With the advent of DevOps and Continuous Delivery, businesses are now looking for real-time risk assessment throughout the various stages of the software delivery cycle.
Although Artificial Intelligence (AI) is not really new as a concept, applying AI techniques to software testing has started to become a reality just the past couple years. Down the line, AI is bound to become part of our day-to-day quality engineering process, however, prior to that, let us take a look at how AI can help us achieve our quality objectives.
Day after day, QA Engineers face a plethora of difficulties and waste a lot of time to find a proper solution. When it comes to making new additions, the existing code which has already gone through the testing process may stop working.
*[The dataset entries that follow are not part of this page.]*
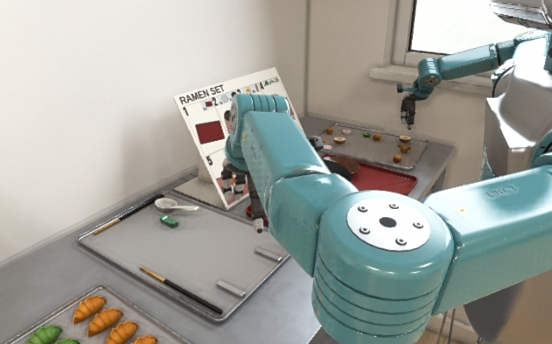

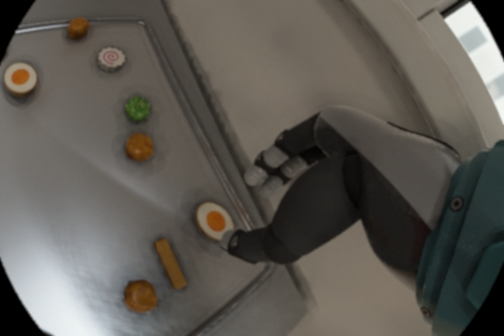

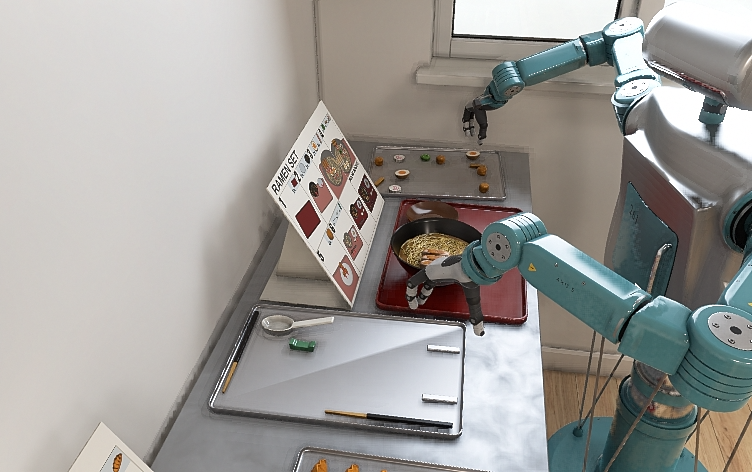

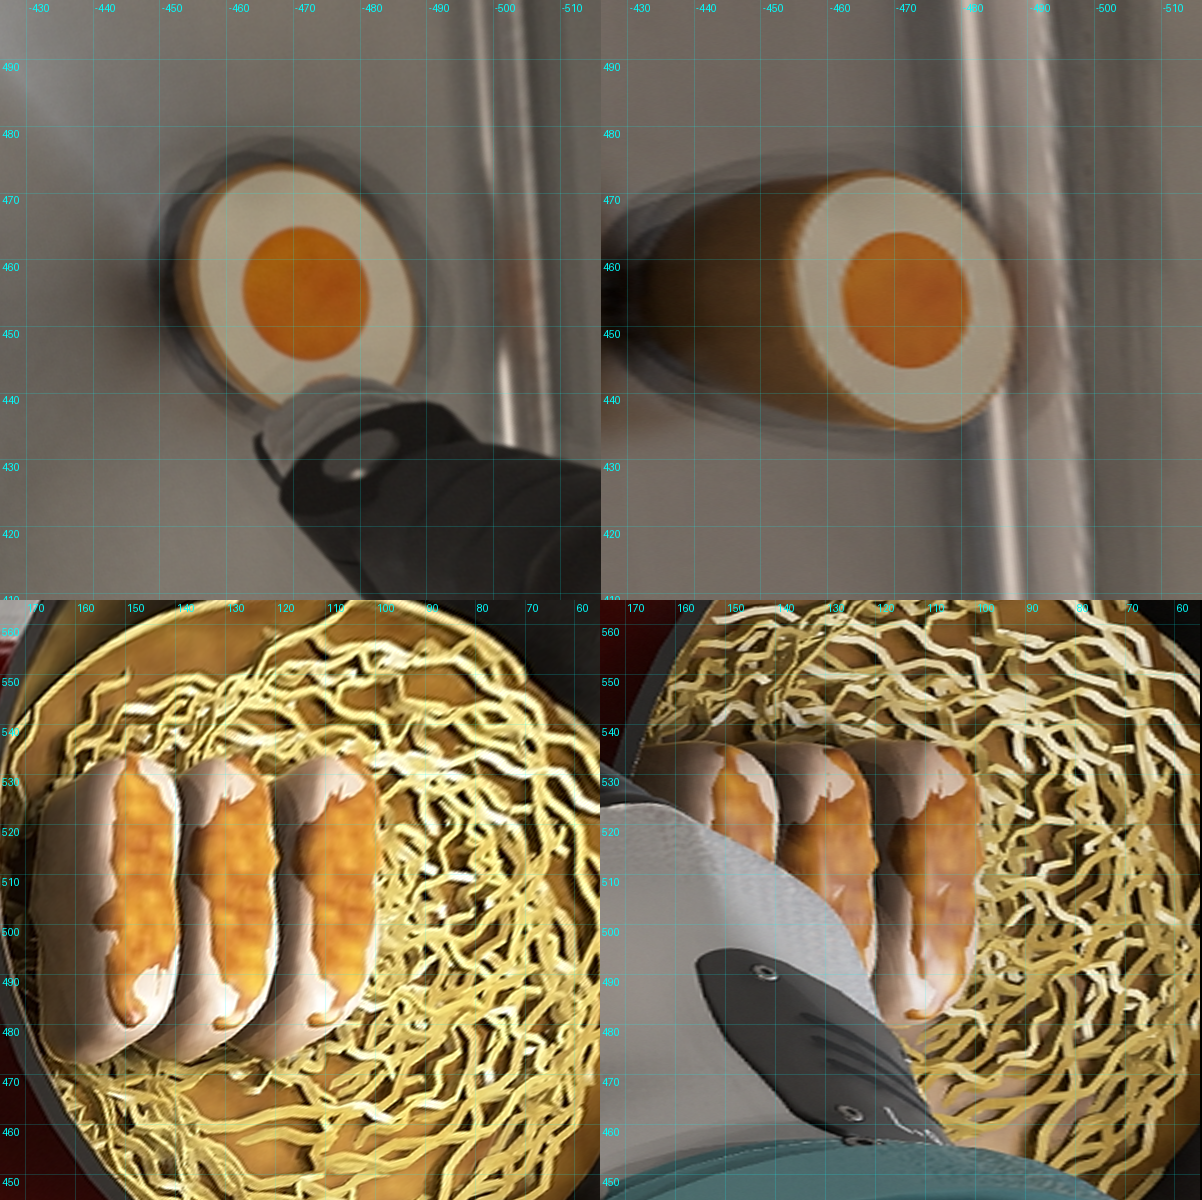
Every time the development team expands on existing code, they must carry out new tests. While regression testing cycles can grab a long time, undertaking them on a manual basis is bound to overwhelm QAs.
With software development life-cycles becoming more complicated by the day and delivery time spans reducing, testers need to impart feedback and evaluations instantly to the development teams. Given the breakneck pace of new software and product launches, there is no other choice than to test smarter and not harder in this day and age.
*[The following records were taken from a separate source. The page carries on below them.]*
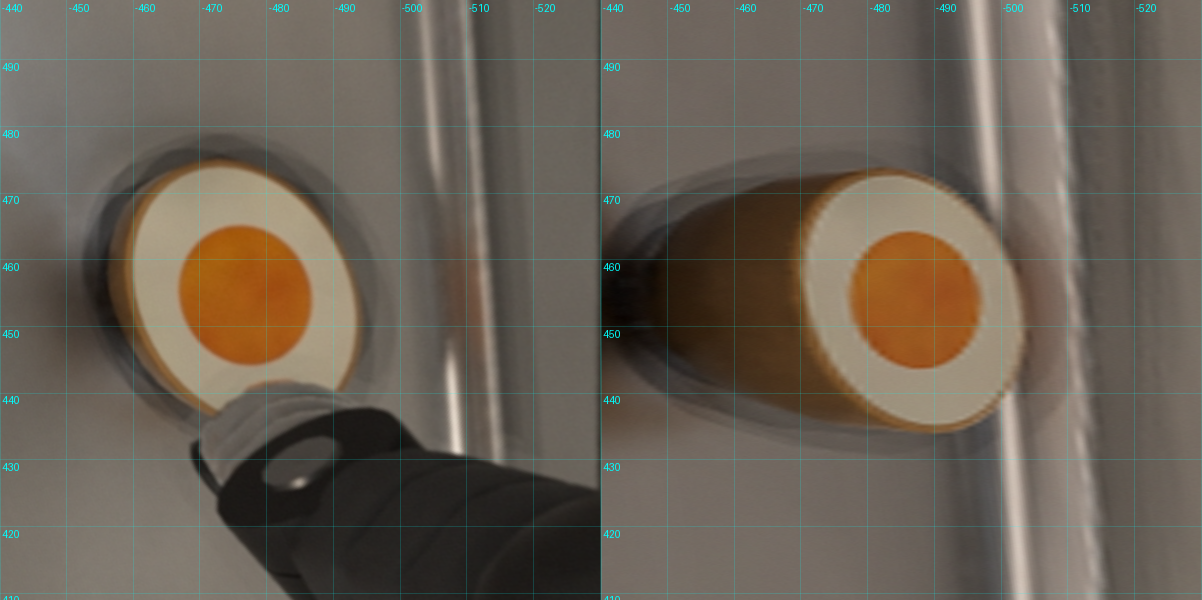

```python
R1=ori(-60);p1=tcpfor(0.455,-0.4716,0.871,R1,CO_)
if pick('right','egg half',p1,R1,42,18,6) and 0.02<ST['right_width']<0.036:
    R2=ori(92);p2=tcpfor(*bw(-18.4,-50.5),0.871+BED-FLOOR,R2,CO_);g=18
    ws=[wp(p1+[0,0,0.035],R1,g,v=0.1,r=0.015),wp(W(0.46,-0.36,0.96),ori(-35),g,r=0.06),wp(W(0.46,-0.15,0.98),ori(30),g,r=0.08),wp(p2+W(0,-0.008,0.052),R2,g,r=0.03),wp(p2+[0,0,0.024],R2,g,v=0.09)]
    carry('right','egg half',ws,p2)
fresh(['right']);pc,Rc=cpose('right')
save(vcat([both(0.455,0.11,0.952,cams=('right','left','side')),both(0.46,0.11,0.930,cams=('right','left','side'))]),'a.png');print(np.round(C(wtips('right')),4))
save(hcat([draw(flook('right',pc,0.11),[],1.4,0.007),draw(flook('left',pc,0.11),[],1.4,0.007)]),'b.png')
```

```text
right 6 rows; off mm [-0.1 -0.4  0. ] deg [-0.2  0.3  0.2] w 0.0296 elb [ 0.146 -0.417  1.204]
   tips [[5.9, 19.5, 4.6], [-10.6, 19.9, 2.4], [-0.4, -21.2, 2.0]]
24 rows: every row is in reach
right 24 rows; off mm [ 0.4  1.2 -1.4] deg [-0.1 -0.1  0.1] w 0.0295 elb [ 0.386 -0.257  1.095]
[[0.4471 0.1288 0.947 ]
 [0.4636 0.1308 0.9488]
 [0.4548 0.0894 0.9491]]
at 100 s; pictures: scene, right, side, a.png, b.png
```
Releases that happened once a month, now occur on a weekly basis and updates are factored in on almost every alternate day. Thus, it is quite evident that the key to streamlining software testing and making it more smarter/efficient is Artificial Intelligence.
By assimilating machines which can meticulously mimic human behavior, the team of testers can move beyond the traditional route of manual testing models and progressively move forward towards an automated and precision-based continuous testing process.
An AI-powered continuous testing platform can recognise changed controls more efficiently than a human, and with constant updates to its algorithms, even the slightest changes can be observed.
When it comes to automation testing, Artificial Intelligence is being used widely in object application categorisation for all user interfaces. Here, recognised controls are categorised when you create tools and testers can pre-train controls that are commonly seen in out of the box setups. Once the hierarchy of controls is observed, testers can create a technical map such that the AI is looking at the Graphical User Interface (GUI) to obtain labels for the different controls.
With testing being all about verification of results, one needs access to a plethora of test data. Interestingly, Google DeepMind created an AI program that utilises deep reinforcement learning to play video games by itself, thus, producing quite a lot of test data.